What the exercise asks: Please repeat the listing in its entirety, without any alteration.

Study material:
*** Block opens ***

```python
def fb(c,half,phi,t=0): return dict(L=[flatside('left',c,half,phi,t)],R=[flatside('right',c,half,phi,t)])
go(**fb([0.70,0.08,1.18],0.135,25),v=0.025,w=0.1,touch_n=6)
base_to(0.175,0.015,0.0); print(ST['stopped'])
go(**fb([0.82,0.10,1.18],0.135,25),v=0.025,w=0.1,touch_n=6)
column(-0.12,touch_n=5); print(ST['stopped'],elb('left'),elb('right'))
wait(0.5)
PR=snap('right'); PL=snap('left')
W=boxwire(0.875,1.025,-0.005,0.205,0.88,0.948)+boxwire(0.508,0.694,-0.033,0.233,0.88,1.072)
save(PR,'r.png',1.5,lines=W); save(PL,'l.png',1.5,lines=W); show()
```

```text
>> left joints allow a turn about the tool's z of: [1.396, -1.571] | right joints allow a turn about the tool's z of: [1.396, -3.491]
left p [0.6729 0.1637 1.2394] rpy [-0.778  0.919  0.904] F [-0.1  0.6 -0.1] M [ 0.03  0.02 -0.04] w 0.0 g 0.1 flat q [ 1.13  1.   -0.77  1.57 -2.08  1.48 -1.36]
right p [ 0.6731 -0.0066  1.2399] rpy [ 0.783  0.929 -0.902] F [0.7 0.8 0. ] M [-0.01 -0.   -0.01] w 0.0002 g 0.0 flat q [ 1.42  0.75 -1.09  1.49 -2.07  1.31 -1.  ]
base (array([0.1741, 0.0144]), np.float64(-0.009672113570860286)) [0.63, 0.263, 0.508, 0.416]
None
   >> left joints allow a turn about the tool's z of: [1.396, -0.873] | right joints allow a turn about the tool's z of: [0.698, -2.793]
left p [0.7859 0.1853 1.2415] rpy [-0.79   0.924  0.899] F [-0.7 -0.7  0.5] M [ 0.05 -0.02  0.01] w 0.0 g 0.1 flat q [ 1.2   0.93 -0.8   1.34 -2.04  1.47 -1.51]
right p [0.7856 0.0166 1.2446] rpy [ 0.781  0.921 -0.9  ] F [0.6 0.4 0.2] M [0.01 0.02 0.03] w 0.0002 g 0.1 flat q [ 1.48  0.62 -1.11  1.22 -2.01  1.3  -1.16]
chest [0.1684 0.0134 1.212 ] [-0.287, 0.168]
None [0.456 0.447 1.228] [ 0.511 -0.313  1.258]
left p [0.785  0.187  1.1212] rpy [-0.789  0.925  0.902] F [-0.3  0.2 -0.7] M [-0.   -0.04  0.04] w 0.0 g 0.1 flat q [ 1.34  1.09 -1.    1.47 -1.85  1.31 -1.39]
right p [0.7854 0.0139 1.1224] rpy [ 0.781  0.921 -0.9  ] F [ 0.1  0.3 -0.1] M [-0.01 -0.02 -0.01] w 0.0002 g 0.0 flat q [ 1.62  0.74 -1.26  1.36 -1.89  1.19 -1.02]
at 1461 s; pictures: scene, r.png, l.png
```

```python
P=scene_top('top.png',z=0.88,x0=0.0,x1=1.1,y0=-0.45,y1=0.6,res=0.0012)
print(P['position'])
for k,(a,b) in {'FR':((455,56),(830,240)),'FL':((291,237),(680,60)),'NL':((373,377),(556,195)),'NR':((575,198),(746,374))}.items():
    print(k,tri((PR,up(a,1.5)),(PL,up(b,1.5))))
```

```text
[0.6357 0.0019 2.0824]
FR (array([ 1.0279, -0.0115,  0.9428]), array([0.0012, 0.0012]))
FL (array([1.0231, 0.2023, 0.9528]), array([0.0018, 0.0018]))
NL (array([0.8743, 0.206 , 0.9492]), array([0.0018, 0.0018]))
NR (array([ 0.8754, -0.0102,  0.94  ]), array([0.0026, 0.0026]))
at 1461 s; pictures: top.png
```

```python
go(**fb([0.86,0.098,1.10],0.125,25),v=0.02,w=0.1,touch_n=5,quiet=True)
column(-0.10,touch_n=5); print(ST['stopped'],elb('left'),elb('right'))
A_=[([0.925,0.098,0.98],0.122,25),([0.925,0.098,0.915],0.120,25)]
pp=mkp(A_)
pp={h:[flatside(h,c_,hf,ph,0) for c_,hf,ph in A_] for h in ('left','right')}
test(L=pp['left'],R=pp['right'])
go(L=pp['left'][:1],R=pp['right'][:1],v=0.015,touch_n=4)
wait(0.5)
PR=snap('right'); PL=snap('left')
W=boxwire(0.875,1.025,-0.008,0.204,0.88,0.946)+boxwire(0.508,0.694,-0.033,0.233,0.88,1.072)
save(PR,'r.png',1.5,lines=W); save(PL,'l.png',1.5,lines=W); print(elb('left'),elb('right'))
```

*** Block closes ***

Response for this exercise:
```python
def fb(c,half,phi,t=0): return dict(L=[flatside('left',c,half,phi,t)],R=[flatside('right',c,half,phi,t)])
go(**fb([0.70,0.08,1.18],0.135,25),v=0.025,w=0.1,touch_n=6)
base_to(0.175,0.015,0.0); print(ST['stopped'])
go(**fb([0.82,0.10,1.18],0.135,25),v=0.025,w=0.1,touch_n=6)
column(-0.12,touch_n=5); print(ST['stopped'],elb('left'),elb('right'))
wait(0.5)
PR=snap('right'); PL=snap('left')
W=boxwire(0.875,1.025,-0.005,0.205,0.88,0.948)+boxwire(0.508,0.694,-0.033,0.233,0.88,1.072)
save(PR,'r.png',1.5,lines=W); save(PL,'l.png',1.5,lines=W); show()
```

```text
>> left joints allow a turn about the tool's z of: [1.396, -1.571] | right joints allow a turn about the tool's z of: [1.396, -3.491]
left p [0.6729 0.1637 1.2394] rpy [-0.778  0.919  0.904] F [-0.1  0.6 -0.1] M [ 0.03  0.02 -0.04] w 0.0 g 0.1 flat q [ 1.13  1.   -0.77  1.57 -2.08  1.48 -1.36]
right p [ 0.6731 -0.0066  1.2399] rpy [ 0.783  0.929 -0.902] F [0.7 0.8 0. ] M [-0.01 -0.   -0.01] w 0.0002 g 0.0 flat q [ 1.42  0.75 -1.09  1.49 -2.07  1.31 -1.  ]
base (array([0.1741, 0.0144]), np.float64(-0.009672113570860286)) [0.63, 0.263, 0.508, 0.416]
None
   >> left joints allow a turn about the tool's z of: [1.396, -0.873] | right joints allow a turn about the tool's z of: [0.698, -2.793]
left p [0.7859 0.1853 1.2415] rpy [-0.79   0.924  0.899] F [-0.7 -0.7  0.5] M [ 0.05 -0.02  0.01] w 0.0 g 0.1 flat q [ 1.2   0.93 -0.8   1.34 -2.04  1.47 -1.51]
right p [0.7856 0.0166 1.2446] rpy [ 0.781  0.921 -0.9  ] F [0.6 0.4 0.2] M [0.01 0.02 0.03] w 0.0002 g 0.1 flat q [ 1.48  0.62 -1.11  1.22 -2.01  1.3  -1.16]
chest [0.1684 0.0134 1.212 ] [-0.287, 0.168]
None [0.456 0.447 1.228] [ 0.511 -0.313  1.258]
left p [0.785  0.187  1.1212] rpy [-0.789  0.925  0.902] F [-0.3  0.2 -0.7] M [-0.   -0.04  0.04] w 0.0 g 0.1 flat q [ 1.34  1.09 -1.    1.47 -1.85  1.31 -1.39]
right p [0.7854 0.0139 1.1224] rpy [ 0.781  0.921 -0.9  ] F [ 0.1  0.3 -0.1] M [-0.01 -0.02 -0.01] w 0.0002 g 0.0 flat q [ 1.62  0.74 -1.26  1.36 -1.89  1.19 -1.02]
at 1461 s; pictures: scene, r.png, l.png
```

```python
P=scene_top('top.png',z=0.88,x0=0.0,x1=1.1,y0=-0.45,y1=0.6,res=0.0012)
print(P['position'])
for k,(a,b) in {'FR':((455,56),(830,240)),'FL':((291,237),(680,60)),'NL':((373,377),(556,195)),'NR':((575,198),(746,374))}.items():
    print(k,tri((PR,up(a,1.5)),(PL,up(b,1.5))))
```

```text
[0.6357 0.0019 2.0824]
FR (array([ 1.0279, -0.0115,  0.9428]), array([0.0012, 0.0012]))
FL (array([1.0231, 0.2023, 0.9528]), array([0.0018, 0.0018]))
NL (array([0.8743, 0.206 , 0.9492]), array([0.0018, 0.0018]))
NR (array([ 0.8754, -0.0102,  0.94  ]), array([0.0026, 0.0026]))
at 1461 s; pictures: top.png
```

```python
go(**fb([0.86,0.098,1.10],0.125,25),v=0.02,w=0.1,touch_n=5,quiet=True)
column(-0.10,touch_n=5); print(ST['stopped'],elb('left'),elb('right'))
A_=[([0.925,0.098,0.98],0.122,25),([0.925,0.098,0.915],0.120,25)]
pp=mkp(A_)
pp={h:[flatside(h,c_,hf,ph,0) for c_,hf,ph in A_] for h in ('left','right')}
test(L=pp['left'],R=pp['right'])
go(L=pp['left'][:1],R=pp['right'][:1],v=0.015,touch_n=4)
wait(0.5)
PR=snap('right'); PL=snap('left')
W=boxwire(0.875,1.025,-0.008,0.204,0.88,0.946)+boxwire(0.508,0.694,-0.033,0.233,0.88,1.072)
save(PR,'r.png',1.5,lines=W); save(PL,'l.png',1.5,lines=W); print(elb('left'),elb('right'))
```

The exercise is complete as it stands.